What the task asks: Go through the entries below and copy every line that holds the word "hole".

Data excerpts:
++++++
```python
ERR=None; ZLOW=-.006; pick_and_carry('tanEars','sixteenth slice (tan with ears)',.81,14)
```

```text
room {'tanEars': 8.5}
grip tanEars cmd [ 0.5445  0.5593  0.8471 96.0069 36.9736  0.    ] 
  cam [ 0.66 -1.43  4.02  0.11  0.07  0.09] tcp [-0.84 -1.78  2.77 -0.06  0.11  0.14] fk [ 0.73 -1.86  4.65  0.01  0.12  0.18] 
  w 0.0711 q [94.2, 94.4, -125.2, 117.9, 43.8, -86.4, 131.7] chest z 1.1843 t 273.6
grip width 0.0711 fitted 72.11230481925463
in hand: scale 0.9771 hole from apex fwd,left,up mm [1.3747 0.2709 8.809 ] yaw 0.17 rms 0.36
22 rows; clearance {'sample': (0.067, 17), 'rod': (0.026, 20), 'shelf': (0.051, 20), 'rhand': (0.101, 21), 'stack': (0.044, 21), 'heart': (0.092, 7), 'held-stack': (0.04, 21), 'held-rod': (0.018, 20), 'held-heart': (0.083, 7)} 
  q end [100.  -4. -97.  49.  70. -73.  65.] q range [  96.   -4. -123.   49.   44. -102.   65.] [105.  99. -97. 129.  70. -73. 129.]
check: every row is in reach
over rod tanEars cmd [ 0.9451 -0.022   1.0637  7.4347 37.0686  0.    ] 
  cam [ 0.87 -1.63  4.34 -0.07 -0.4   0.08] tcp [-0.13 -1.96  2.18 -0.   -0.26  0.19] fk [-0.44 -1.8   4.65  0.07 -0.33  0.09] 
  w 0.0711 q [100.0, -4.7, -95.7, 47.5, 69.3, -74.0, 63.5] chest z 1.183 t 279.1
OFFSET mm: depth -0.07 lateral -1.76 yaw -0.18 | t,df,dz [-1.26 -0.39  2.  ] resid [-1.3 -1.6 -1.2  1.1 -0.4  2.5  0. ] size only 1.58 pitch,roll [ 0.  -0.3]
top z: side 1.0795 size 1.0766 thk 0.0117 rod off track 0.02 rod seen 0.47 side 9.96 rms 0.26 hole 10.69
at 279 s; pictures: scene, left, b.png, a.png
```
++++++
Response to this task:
in hand: scale 0.9771 hole from apex fwd,left,up mm [1.3747 0.2709 8.809 ] yaw 0.17 rms 0.36
top z: side 1.0795 size 1.0766 thk 0.0117 rod off track 0.02 rod seen 0.47 side 9.96 rms 0.26 hole 10.69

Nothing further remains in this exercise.